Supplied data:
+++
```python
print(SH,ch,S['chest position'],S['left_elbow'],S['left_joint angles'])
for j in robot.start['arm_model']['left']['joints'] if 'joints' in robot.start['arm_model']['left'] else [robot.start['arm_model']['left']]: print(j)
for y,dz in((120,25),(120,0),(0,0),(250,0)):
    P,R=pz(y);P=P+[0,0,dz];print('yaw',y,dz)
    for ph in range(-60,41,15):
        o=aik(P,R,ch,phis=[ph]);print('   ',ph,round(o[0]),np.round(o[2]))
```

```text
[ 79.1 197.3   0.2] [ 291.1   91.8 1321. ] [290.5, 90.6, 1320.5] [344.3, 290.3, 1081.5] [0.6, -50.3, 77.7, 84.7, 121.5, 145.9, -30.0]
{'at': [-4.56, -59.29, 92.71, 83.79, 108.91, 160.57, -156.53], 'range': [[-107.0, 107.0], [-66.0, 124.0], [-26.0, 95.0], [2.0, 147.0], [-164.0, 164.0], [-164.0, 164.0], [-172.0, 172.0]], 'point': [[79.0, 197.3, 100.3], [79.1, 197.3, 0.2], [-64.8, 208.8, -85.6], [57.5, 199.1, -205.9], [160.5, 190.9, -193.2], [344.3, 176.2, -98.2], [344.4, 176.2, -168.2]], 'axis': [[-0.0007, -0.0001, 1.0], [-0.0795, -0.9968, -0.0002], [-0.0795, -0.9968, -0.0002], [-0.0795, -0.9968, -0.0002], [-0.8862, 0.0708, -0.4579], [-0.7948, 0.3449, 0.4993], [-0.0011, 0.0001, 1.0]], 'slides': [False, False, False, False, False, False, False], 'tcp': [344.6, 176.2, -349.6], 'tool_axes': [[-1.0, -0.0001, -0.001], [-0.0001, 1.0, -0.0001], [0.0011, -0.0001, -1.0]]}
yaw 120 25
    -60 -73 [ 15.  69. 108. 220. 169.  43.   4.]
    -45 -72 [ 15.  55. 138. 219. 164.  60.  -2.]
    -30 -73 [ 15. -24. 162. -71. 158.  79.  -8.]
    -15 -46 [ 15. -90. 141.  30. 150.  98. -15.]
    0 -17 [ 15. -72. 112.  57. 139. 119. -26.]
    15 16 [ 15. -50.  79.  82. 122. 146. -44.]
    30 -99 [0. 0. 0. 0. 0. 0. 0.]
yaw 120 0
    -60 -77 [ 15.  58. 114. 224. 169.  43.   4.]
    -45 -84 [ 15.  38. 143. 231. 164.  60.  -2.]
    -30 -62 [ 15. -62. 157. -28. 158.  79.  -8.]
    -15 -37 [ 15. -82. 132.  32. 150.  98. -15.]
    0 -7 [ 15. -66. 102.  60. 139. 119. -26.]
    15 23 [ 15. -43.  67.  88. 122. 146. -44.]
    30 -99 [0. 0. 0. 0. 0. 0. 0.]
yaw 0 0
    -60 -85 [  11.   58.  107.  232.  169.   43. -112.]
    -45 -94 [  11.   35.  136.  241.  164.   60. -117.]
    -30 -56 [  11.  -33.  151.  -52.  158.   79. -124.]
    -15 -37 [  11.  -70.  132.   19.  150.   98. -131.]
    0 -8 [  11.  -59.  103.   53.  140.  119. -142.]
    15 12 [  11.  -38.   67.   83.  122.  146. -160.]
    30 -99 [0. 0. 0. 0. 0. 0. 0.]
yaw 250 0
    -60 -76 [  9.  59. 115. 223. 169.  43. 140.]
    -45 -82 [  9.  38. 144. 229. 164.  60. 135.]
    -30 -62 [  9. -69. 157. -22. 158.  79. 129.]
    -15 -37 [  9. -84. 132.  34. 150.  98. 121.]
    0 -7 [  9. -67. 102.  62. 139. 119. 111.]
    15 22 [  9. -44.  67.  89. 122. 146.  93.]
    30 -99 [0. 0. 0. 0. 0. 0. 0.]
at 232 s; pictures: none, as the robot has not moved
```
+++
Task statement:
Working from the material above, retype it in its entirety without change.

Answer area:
```python
print(SH,ch,S['chest position'],S['left_elbow'],S['left_joint angles'])
for j in robot.start['arm_model']['left']['joints'] if 'joints' in robot.start['arm_model']['left'] else [robot.start['arm_model']['left']]: print(j)
for y,dz in((120,25),(120,0),(0,0),(250,0)):
    P,R=pz(y);P=P+[0,0,dz];print('yaw',y,dz)
    for ph in range(-60,41,15):
        o=aik(P,R,ch,phis=[ph]);print('   ',ph,round(o[0]),np.round(o[2]))
```

```text
[ 79.1 197.3   0.2] [ 291.1   91.8 1321. ] [290.5, 90.6, 1320.5] [344.3, 290.3, 1081.5] [0.6, -50.3, 77.7, 84.7, 121.5, 145.9, -30.0]
{'at': [-4.56, -59.29, 92.71, 83.79, 108.91, 160.57, -156.53], 'range': [[-107.0, 107.0], [-66.0, 124.0], [-26.0, 95.0], [2.0, 147.0], [-164.0, 164.0], [-164.0, 164.0], [-172.0, 172.0]], 'point': [[79.0, 197.3, 100.3], [79.1, 197.3, 0.2], [-64.8, 208.8, -85.6], [57.5, 199.1, -205.9], [160.5, 190.9, -193.2], [344.3, 176.2, -98.2], [344.4, 176.2, -168.2]], 'axis': [[-0.0007, -0.0001, 1.0], [-0.0795, -0.9968, -0.0002], [-0.0795, -0.9968, -0.0002], [-0.0795, -0.9968, -0.0002], [-0.8862, 0.0708, -0.4579], [-0.7948, 0.3449, 0.4993], [-0.0011, 0.0001, 1.0]], 'slides': [False, False, False, False, False, False, False], 'tcp': [344.6, 176.2, -349.6], 'tool_axes': [[-1.0, -0.0001, -0.001], [-0.0001, 1.0, -0.0001], [0.0011, -0.0001, -1.0]]}
yaw 120 25
    -60 -73 [ 15.  69. 108. 220. 169.  43.   4.]
    -45 -72 [ 15.  55. 138. 219. 164.  60.  -2.]
    -30 -73 [ 15. -24. 162. -71. 158.  79.  -8.]
    -15 -46 [ 15. -90. 141.  30. 150.  98. -15.]
    0 -17 [ 15. -72. 112.  57. 139. 119. -26.]
    15 16 [ 15. -50.  79.  82. 122. 146. -44.]
    30 -99 [0. 0. 0. 0. 0. 0. 0.]
yaw 120 0
    -60 -77 [ 15.  58. 114. 224. 169.  43.   4.]
    -45 -84 [ 15.  38. 143. 231. 164.  60.  -2.]
    -30 -62 [ 15. -62. 157. -28. 158.  79.  -8.]
    -15 -37 [ 15. -82. 132.  32. 150.  98. -15.]
    0 -7 [ 15. -66. 102.  60. 139. 119. -26.]
    15 23 [ 15. -43.  67.  88. 122. 146. -44.]
    30 -99 [0. 0. 0. 0. 0. 0. 0.]
yaw 0 0
    -60 -85 [  11.   58.  107.  232.  169.   43. -112.]
    -45 -94 [  11.   35.  136.  241.  164.   60. -117.]
    -30 -56 [  11.  -33.  151.  -52.  158.   79. -124.]
    -15 -37 [  11.  -70.  132.   19.  150.   98. -131.]
    0 -8 [  11.  -59.  103.   53.  140.  119. -142.]
    15 12 [  11.  -38.   67.   83.  122.  146. -160.]
    30 -99 [0. 0. 0. 0. 0. 0. 0.]
yaw 250 0
    -60 -76 [  9.  59. 115. 223. 169.  43. 140.]
    -45 -82 [  9.  38. 144. 229. 164.  60. 135.]
    -30 -62 [  9. -69. 157. -22. 158.  79. 129.]
    -15 -37 [  9. -84. 132.  34. 150.  98. 121.]
    0 -7 [  9. -67. 102.  62. 139. 119. 111.]
    15 22 [  9. -44.  67.  89. 122. 146.  93.]
    30 -99 [0. 0. 0. 0. 0. 0. 0.]
at 232 s; pictures: none, as the robot has not moved
```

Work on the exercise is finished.